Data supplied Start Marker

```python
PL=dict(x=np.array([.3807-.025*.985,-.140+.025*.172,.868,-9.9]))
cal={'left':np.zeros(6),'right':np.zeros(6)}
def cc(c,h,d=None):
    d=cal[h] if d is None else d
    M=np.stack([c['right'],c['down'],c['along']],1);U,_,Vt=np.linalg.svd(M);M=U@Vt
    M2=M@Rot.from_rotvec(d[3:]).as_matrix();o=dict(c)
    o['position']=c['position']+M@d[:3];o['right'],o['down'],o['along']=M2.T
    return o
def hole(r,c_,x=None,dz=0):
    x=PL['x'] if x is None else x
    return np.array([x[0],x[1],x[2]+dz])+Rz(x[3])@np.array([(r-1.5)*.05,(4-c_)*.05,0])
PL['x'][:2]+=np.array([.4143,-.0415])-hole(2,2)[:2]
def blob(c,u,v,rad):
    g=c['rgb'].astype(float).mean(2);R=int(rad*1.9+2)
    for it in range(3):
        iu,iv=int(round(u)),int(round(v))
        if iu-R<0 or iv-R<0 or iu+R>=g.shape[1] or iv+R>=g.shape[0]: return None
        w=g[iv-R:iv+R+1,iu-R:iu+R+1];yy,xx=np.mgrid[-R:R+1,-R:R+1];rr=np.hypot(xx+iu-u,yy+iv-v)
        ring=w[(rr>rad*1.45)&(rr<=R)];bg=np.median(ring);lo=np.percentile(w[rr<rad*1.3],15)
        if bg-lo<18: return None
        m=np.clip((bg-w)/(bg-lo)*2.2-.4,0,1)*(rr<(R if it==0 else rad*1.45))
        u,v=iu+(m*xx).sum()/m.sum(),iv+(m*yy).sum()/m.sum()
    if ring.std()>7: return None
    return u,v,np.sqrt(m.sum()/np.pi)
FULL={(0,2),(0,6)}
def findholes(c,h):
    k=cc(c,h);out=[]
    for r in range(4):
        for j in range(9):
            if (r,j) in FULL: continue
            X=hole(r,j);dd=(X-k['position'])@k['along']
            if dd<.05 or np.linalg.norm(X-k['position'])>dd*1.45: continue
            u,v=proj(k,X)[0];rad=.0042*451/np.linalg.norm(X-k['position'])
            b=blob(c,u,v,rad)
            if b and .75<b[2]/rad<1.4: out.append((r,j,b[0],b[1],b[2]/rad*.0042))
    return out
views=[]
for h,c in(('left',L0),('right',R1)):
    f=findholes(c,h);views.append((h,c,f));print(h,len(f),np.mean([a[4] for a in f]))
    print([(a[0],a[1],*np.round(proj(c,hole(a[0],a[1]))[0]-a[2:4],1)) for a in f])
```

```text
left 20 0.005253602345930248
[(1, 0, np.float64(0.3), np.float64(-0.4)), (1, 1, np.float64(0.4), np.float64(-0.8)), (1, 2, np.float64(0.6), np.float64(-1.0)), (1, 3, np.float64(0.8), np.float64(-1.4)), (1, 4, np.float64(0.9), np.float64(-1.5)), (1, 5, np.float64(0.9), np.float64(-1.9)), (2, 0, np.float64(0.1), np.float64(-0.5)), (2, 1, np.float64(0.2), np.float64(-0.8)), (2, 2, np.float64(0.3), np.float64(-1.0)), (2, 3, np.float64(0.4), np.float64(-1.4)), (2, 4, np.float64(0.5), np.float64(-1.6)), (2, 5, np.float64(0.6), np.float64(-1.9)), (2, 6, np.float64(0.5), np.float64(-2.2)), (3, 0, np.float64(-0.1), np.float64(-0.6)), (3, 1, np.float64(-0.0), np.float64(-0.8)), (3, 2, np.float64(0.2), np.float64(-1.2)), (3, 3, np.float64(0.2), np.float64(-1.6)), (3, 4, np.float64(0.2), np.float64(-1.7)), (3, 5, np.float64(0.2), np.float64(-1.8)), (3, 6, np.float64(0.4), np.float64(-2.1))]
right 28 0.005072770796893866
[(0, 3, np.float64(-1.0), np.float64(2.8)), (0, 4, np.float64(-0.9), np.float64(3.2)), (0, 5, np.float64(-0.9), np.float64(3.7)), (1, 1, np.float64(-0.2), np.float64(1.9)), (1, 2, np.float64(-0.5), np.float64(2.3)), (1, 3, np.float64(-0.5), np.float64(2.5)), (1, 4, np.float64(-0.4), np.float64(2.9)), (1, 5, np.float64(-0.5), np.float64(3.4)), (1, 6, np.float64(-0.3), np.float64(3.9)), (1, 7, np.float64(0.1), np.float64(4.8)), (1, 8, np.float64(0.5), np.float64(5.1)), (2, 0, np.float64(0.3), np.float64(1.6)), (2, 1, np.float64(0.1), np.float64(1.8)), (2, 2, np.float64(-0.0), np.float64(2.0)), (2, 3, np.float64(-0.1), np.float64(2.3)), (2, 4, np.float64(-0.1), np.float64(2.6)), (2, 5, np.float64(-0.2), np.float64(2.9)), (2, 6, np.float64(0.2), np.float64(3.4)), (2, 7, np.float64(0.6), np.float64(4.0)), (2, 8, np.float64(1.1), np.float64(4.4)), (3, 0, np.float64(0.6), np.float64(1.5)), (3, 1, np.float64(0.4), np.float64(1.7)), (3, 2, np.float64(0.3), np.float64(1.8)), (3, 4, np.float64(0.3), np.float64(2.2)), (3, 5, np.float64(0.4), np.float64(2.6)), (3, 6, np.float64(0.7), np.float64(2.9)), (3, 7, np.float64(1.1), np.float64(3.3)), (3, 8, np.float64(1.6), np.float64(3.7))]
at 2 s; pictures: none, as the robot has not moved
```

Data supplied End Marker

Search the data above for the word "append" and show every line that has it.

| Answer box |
            if b and .75<b[2]/rad<1.4: out.append((r,j,b[0],b[1],b[2]/rad*.0042))
    f=findholes(c,h);views.append((h,c,f));print(h,len(f),np.mean([a[4] for a in f]))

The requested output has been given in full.